Se le ve sorprendido y asustado mientras se quita frenéticamente los auriculares para abrir uno de los cajones. Miro el escritorio y veo que estaba leyendo un número de Están entre nosotros. Cuando dirijo la vista hacia él, me está apuntando con una pistola.

—Hala —digo, levantando instintivamente las manos—. ¿A qué viene esto?

Sam se pone de pie. Le tiemblan las manos mientras apunta el arma hacia mi pecho. Temo que se haya vuelto loco.

—Dime qué eres —me ordena.

—¿De qué estás hablando?

—Vi lo que hiciste en el bosque. No eres humano —dice. Era lo que me temía, que hubiera visto más de lo que me habría gustado.
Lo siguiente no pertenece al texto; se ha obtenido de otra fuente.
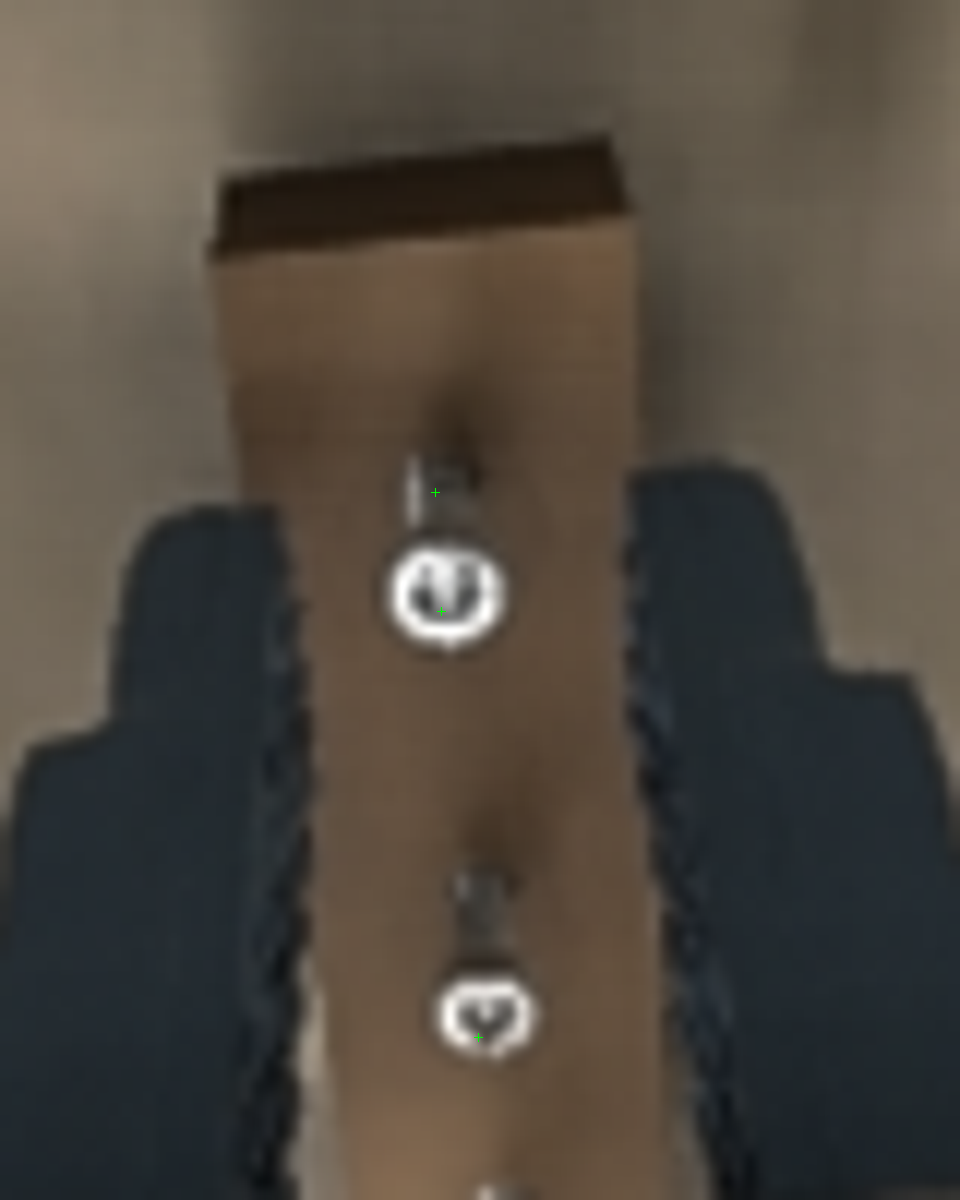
—¡Estás sacándolo de quicio, Sam! Fue una pelea, nada más. Llevo años practicando artes marciales.

—Tus manos se iluminaron como linternas. Podías lanzar a la gente por los aires como si no pesaran nada. Eso no es normal.
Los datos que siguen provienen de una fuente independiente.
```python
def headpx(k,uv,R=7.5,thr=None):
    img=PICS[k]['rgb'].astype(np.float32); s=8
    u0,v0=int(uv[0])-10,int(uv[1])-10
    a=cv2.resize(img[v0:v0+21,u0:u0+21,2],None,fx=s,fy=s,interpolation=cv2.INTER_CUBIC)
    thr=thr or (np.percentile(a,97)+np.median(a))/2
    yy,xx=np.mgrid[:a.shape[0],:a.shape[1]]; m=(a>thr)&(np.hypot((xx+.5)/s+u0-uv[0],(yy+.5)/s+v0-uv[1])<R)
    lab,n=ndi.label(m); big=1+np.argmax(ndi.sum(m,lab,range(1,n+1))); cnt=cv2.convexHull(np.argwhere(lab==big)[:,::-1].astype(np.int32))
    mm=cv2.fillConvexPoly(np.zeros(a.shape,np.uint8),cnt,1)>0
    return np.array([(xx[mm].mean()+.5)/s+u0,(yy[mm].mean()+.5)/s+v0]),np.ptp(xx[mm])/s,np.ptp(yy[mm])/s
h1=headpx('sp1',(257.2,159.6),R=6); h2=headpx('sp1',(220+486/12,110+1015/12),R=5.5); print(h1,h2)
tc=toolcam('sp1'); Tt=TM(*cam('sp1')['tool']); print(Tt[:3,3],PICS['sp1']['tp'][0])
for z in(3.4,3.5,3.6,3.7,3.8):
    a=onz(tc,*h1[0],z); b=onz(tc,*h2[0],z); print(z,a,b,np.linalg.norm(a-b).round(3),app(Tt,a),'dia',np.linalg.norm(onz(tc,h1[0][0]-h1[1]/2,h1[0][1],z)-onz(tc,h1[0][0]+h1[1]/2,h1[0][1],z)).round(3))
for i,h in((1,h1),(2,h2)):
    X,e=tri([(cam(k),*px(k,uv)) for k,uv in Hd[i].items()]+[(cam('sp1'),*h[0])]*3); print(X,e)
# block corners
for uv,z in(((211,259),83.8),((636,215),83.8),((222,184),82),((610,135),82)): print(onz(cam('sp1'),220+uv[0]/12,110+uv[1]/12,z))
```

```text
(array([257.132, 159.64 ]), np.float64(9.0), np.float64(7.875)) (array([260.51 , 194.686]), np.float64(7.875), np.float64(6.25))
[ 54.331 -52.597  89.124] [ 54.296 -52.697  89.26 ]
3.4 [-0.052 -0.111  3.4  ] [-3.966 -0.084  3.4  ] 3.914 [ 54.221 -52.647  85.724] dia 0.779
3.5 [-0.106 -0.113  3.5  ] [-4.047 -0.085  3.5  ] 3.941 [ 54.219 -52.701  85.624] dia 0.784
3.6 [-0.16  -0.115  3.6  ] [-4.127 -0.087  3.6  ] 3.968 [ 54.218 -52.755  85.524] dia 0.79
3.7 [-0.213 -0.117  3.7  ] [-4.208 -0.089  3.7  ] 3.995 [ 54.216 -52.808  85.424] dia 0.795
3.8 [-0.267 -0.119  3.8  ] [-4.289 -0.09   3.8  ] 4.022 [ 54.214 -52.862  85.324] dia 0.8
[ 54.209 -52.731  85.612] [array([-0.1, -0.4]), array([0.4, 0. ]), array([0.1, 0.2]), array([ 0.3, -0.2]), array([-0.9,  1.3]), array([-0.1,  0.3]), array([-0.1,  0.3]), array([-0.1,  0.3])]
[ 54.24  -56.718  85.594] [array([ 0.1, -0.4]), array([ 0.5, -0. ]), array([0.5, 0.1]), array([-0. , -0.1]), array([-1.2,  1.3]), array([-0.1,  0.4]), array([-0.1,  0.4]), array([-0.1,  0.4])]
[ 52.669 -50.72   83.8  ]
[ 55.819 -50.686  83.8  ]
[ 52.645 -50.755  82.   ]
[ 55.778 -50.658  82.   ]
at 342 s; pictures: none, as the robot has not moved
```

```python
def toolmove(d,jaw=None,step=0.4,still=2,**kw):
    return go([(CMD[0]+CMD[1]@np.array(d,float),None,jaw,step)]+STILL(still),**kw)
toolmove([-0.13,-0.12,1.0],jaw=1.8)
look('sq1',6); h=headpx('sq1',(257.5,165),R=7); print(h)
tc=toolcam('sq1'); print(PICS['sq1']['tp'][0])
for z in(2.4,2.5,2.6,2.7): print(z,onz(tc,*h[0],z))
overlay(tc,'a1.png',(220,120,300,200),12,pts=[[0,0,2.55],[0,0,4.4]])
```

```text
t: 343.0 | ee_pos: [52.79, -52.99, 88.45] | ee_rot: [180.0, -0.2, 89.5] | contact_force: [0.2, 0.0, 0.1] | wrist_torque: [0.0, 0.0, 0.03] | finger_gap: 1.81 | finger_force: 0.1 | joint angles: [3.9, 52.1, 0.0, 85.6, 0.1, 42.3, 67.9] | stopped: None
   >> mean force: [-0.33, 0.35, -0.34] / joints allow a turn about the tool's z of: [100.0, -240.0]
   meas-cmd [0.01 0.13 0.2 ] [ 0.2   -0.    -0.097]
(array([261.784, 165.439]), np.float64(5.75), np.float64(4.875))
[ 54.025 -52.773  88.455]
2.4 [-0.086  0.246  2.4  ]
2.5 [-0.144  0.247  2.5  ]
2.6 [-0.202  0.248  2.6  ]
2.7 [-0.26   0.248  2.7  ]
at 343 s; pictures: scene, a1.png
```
—No digas tonterías —le digo, todavía con las manos en alto—. Míralas. ¿Ves alguna luz? Ya te lo dije, eran unos guantes que le quité a Kevin.

—¡Se lo he preguntado a él! ¡Dice que no llevaba guantes!

—¿De verdad crees que Kevin te diría la verdad después de lo que ha pasado? Deja esa pistola.

—¡Dímelo! ¿Qué eres?

Pongo los ojos en blanco en una mueca exasperada.

—Pues sí, Sam, soy un alienígena. Vengo de un planeta que está a cientos de millones de kilómetros de distancia. Tengo superpoderes. ¿Es eso lo que quieres oír? —Él se me queda mirando, con las manos todavía temblando—. ¿Te das cuenta de lo ridículo que suena eso? Déjate de tonterías y baja la pistola.

—¿Es verdad lo que has dicho?

—¿Que es ridículo? Sí, esa es la verdad. Estás demasiado obsesionado con ese rollo. Ves alienígenas y conspiraciones extraterrestres en todas las facetas de tu vida, incluido tu único amigo. Ahora, deja de apuntarme con esa condenada pistola.

Sam me mira fijamente, y noto que está pensando en lo que acabo de decirle. Bajo las manos. Entonces, suspira y baja la pistola a su vez.

—Lo siento —se disculpa.

Hago una profunda y nerviosa inspiración.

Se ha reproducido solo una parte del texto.